“Aku berhenti pakai guru les buat anak-anak. Ga kuat
bayarnya.”
Guru privat memang mahal, makanya wajar kalau teman lama
saya itu mengeluh begitu. Kami bertemu di lorong sebuah mini market secara tidak
sengaja. Anaknya kelas 3 SD, setingkat dengan anak saya kalau dia sekolah.
“Memangnya si Tengah ada masalah di pelajaran matematika?”
Tanya saya.
“Nggak sih, tapi dulu kakaknya kelihatan baik-baik, ternyata
pas kelas 5 SD baru ketahuan kalau dasar matematikanya lemah.”
Benar, itulah masalahnya. Kebanyakan anak tidak mencapai
kompetensi di kelas-kelas sebelumnya, hingga jadi masalah begitu naik kelas.
Dasarnya lemah, tapi tak sempat diperkuat. Tak ada waktu menunggu semua anak
kompeten. Jadi kalau sudah kelihatan bisa, ya udah aja deh, dianggap bisa.
Bayangkan saja, dasarnya goyah, terus ditumpuk lagi sama
materi, ditumpuk lagi, ditumpuk lagi, pantas saja ada anak SMA di Tangerang
tidak paham bagaimana menulis kata ‘siapa’ atau tak bisa menjumlahkan pecahan
sederhana dengan benar.
Sebagai guru, saya juga bingung bagaimana menyiasatinya.
Materinya banyak, beneran deh, dan waktunya ngepas. Mestinya kan tiap evaluasi
(misalnya latihan atau ulangan), yang tidak dimengerti harus langsung
diremedial. Bukan diuji ulang, tapi dibahas ulang. Tapi ga sempet, hiks hiks
hiks…
Dan 40 anak sekelas, yang berarti 40 variasi kemampuan, 40
variasi kecerdasan, dan 40 variasi gaya belajar.

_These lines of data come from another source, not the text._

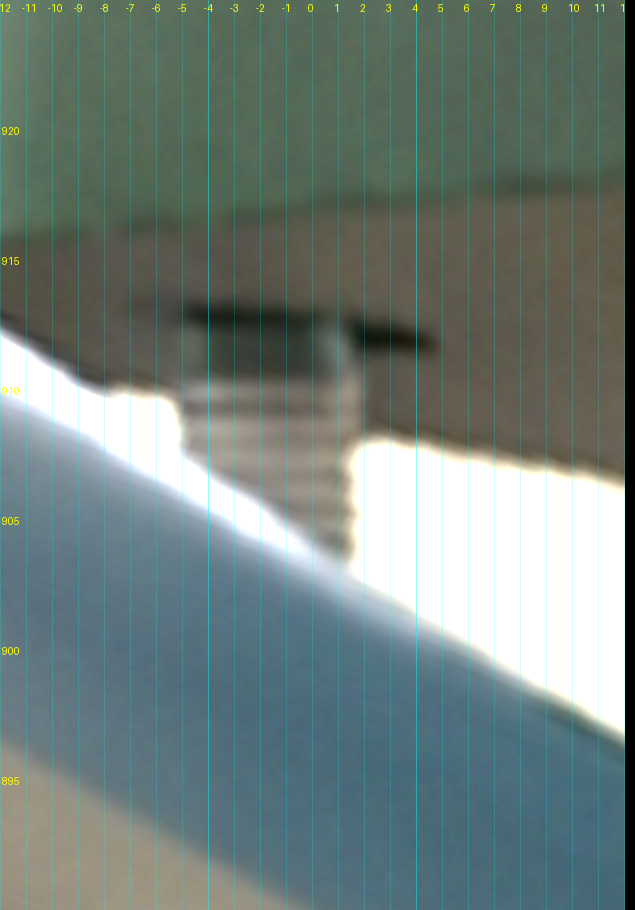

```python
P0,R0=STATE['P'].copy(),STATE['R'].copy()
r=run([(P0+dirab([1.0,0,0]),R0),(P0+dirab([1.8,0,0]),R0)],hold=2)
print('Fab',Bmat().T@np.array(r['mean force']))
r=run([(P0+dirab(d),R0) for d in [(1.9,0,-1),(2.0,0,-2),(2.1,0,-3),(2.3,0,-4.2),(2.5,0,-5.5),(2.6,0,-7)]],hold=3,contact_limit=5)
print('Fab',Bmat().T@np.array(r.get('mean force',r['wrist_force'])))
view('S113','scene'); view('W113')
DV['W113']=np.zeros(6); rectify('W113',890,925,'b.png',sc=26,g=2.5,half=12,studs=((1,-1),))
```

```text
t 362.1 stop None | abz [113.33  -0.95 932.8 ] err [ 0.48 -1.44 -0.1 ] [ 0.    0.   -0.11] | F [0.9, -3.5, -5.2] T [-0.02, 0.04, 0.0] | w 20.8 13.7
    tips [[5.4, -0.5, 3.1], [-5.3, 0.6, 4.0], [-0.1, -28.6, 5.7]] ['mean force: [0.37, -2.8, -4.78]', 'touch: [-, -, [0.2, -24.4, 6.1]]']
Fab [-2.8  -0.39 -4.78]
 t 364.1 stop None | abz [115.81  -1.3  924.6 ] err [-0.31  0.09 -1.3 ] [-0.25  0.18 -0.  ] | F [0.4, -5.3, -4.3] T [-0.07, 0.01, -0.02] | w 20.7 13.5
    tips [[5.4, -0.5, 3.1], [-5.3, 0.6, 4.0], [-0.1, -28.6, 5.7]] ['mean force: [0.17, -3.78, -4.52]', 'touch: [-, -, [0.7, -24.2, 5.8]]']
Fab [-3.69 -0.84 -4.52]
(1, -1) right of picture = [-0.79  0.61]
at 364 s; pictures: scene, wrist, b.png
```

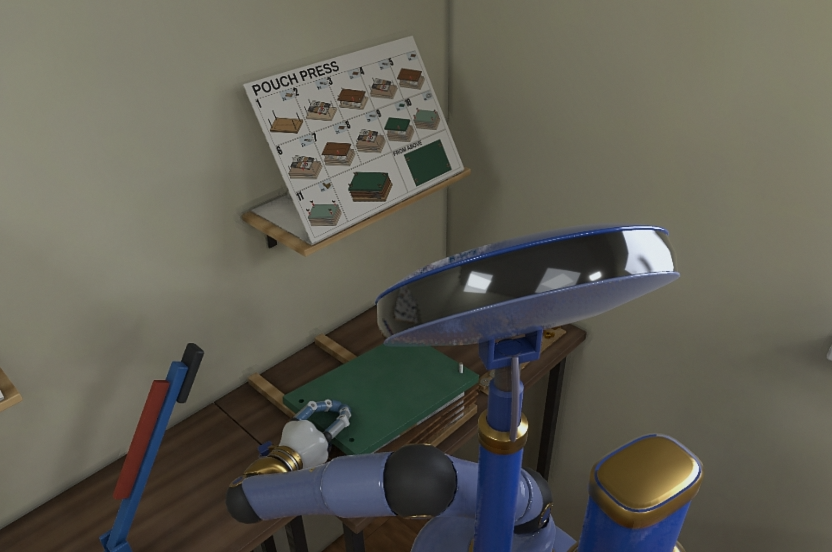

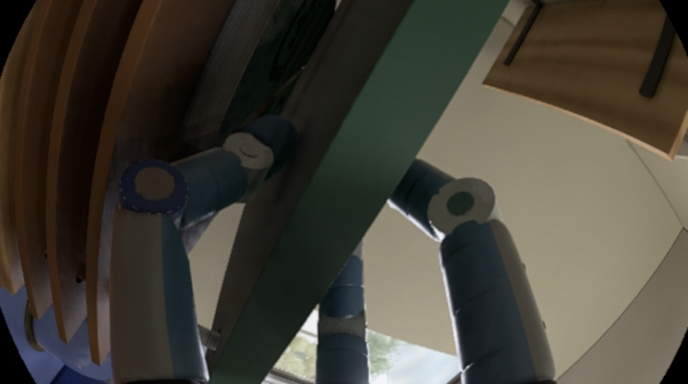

Kepingin nangis aja rasanya.
Jadi guru jujur berbakti memang makan hati (Iwan Fals).
Ah, akhirnya, mom cleans the mess, as always. Mudah-mudahan
anak-anak Indonesia punya ibu-ibu yang peduli yah. Bukan peduli nilai, tapi
peduli tentang kompetensi minimal yang harus dikuasai anak-anak mereka.
Cobalah datang ke wali kelas, Tanya apa anak kita siap
menerima pelajaran di kelas berikutnya. Bukan, bukan masalah nilai, tapi
pemahaman yang cukup kokoh dari si anak. Ya, benar. Siap di sini adalah siap untuk sekian belas mata pelajaran.
Mudah-mudahan saja wali kelas anak-anak kita bisa menjawabnya.